Bosch touched her arm and led her toward the front door. Outside they walked to the Volkswagen. Bosch nodded to the officer in the patrol car. He scanned up and down the street again to check if he could see what he wasn’t supposed to see. This time he even checked the sky before returning his attention to his daughter.
“How’s the car?” he asked.
“It’s good,” she said.
“A couple more up and backs and I’ll get the oil changed and the tires checked.”
“I can get all of that done.”
“You’re busy.”
“So are you.”
This time he hugged her despite the penalty to his ribs. He kissed the top of her head. His heart hurt worse than his ribs, but he wanted her far away from him right now.
“Remember to leave a message on the house line so I know you’re home,” he said.
“I will,” she promised.
“Love you.”
“Love you.”
Bosch watched her drive off and around the bend. He headed back into the house, nodding once more to the patrol officer with the thanklessly boring job in the car out front. At least he had a car to sit in and wasn’t posted at the front door.
When he got back inside, Bosch went directly to the landline in the kitchen and pulled a business card out of his pocket. He called Lieutenant Omar Cespedes, who ran the SIS squad working the Cortez case. He didn’t bother to identify himself when Cespedes picked up.
“You should have told me she came up to the house.”
“Bosch? Couldn’t do it. You know that. Besides, you got no phone. How am I supposed to tell you anything?”
“Bullshit,” Bosch said. “You were using her as bait.”
“That’s totally wrong, Harry. We wouldn’t do that, not with a cop’s kid. But if we had told you she was coming up, then you would have called her and turned her around. That happens and it’s a giveaway. We don’t do giveaways and you know that. We play it as it lays.”
Bosch calmed a bit as he came to understand the logic of the answer. Cespedes had a team watching Maddie—just as he had a team on Bosch and on the spot where Tranquillo Cortez had supposedly gone underground.

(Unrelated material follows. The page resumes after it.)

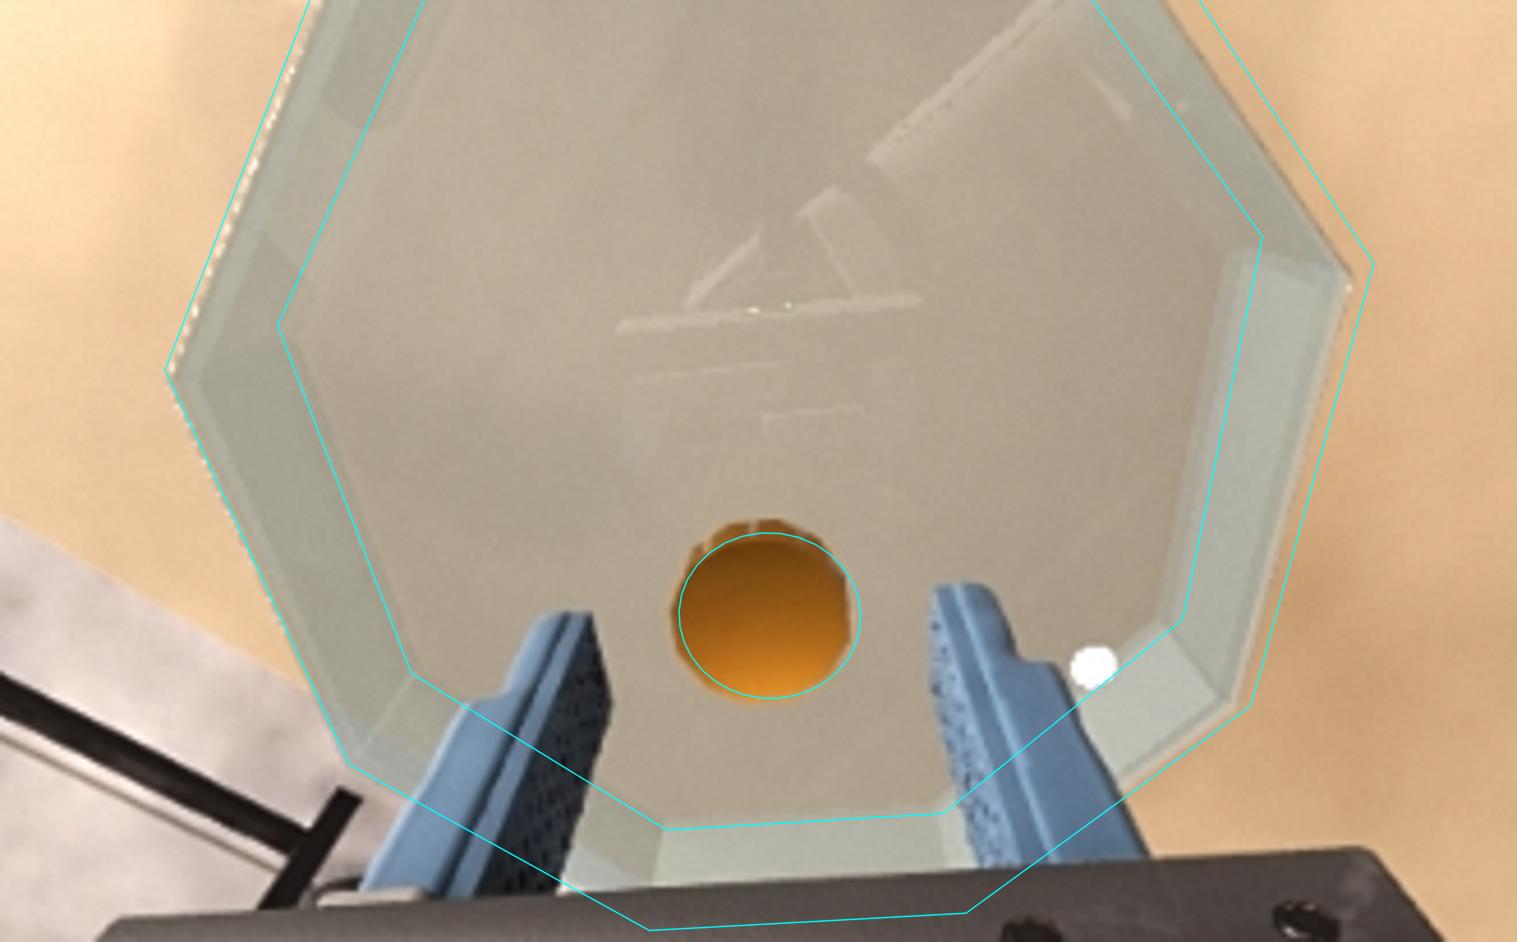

If there was any sort of deviation in Maddie’s moves—like a U-turn on a trip up to L.A.—then it could tip someone else who might be watching or tailing her.
“Are we okay?” Cespedes said into the silence.
“Just let me know when she gets back safe to her house.”
“Not a problem. Check your mailbox on your way out.”
“Why?”
“We put a phone in there for you. So next time we can contact you when we need to. Don’t use it for anything else. It’s monitored.”
Bosch paused as he thought about that. He knew that every move the SIS made was monitored and analyzed. It came with the territory.
He changed the subject.
“What’s the latest with Cortez?”
“Still underground. We’re going to goose him after it gets dark, see what that gets us.”
“I want to be there.”
“Not going to happen, Bosch. Not how we work.”
“He was going to feed me to his dogs. I want to be there.”
“And that is exactly why you won’t be. You’re emotionally involved. We can’t have that cluttering things. You just keep that phone handy. I’ll call you when the time is right.”
Cespedes disconnected. Bosch was still bothered but not too much. He had a plan for crashing the SIS surveillance.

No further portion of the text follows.